The flow of study participants in this randomized, double–blind, and placebo–controlled trial is depicted in Figure 1. Of 95 patients initially screened, 57 were included in the study. Initially, in 2012, 11 patients were included in the acute study. Of those, five patients were unavailable for the chronic study because of hospitalization and change of the dialysis center. Subsequently, in 2013, 52 participants were enrolled in the chronic study. All patients were on chronic HD with a median dialysis vintage of 43 (interquartile range, 20–59) months and three times per week dialysis treatments. The mean age was 65±13 years old (74% men), with a body mass index of 29±5 kg/m2. Underlying renal diseases included hypertensive (32%) and diabetic (23%) nephropathy along with GN (19%) and polycystic kidney disease (18%). Additional baseline demographic, clinical, and biochemical characteristics are shown in Table 1.
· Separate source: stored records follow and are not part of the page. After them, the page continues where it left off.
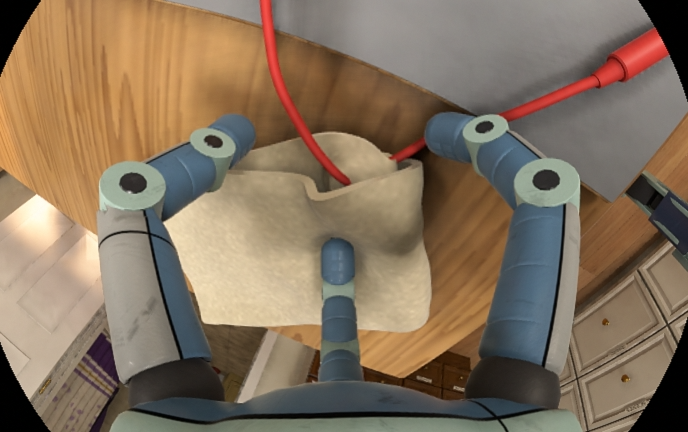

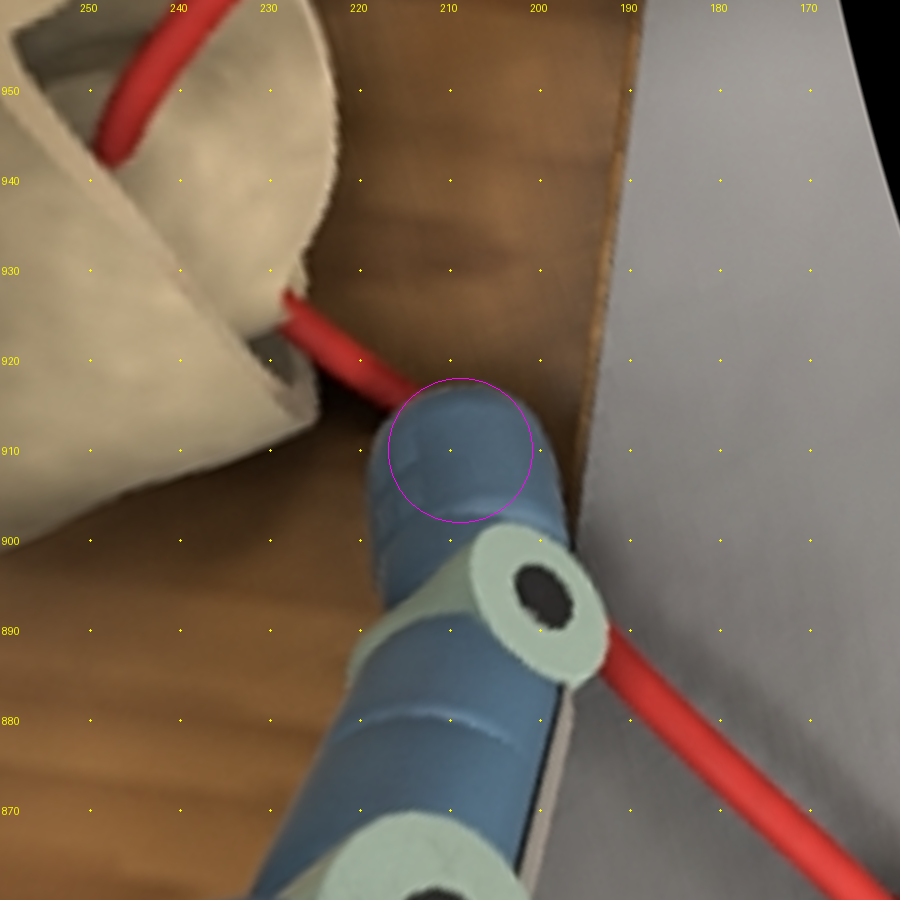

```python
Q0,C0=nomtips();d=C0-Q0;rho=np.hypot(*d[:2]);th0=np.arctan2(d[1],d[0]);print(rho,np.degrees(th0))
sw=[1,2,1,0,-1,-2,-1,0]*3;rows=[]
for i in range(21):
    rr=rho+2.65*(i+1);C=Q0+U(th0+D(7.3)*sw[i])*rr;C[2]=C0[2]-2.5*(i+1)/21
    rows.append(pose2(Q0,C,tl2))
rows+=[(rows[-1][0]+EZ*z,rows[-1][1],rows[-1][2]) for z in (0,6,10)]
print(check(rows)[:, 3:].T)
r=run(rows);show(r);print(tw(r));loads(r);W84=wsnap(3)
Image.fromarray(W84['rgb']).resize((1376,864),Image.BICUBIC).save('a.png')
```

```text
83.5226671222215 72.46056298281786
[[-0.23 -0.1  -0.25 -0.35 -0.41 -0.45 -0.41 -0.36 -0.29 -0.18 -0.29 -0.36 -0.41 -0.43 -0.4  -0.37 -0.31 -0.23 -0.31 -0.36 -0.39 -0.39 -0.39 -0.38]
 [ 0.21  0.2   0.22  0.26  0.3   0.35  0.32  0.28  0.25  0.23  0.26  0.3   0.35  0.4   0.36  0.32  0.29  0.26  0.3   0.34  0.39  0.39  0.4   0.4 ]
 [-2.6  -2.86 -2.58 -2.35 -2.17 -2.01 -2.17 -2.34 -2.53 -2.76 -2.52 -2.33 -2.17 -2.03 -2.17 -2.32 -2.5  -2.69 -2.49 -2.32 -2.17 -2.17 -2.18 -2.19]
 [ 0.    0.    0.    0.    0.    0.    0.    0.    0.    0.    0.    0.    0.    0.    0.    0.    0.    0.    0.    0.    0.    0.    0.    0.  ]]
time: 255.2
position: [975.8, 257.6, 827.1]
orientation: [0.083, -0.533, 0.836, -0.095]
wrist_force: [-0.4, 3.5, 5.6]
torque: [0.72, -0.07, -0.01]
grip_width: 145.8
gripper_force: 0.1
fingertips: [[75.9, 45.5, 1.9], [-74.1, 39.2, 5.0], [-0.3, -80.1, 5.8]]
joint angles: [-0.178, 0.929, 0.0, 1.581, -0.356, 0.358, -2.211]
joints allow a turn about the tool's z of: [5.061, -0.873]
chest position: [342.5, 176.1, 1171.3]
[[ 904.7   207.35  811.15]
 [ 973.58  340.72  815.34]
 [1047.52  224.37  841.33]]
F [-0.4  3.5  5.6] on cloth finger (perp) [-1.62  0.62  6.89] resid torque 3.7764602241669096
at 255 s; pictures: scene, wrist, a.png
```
Acute CF Effects on Conduit Artery Function
In a baseline acute study, we determined the safety and efficacy of a singular CF ingestion at the end of the weekend interval in 10 patients with ESRD compared with a nutrient-matched placebo in a crossover design from October to November of 2012 (baseline characteristics are given in Supplemental Table 3). Before intake of the CF-containing drinks, baseline FMD measurements, plasma flavanol metabolites, and hemodynamics were obtained. These examinations were repeated hourly (Figure 2A). Study days were separated by 1 week to avoid potential carryover effects.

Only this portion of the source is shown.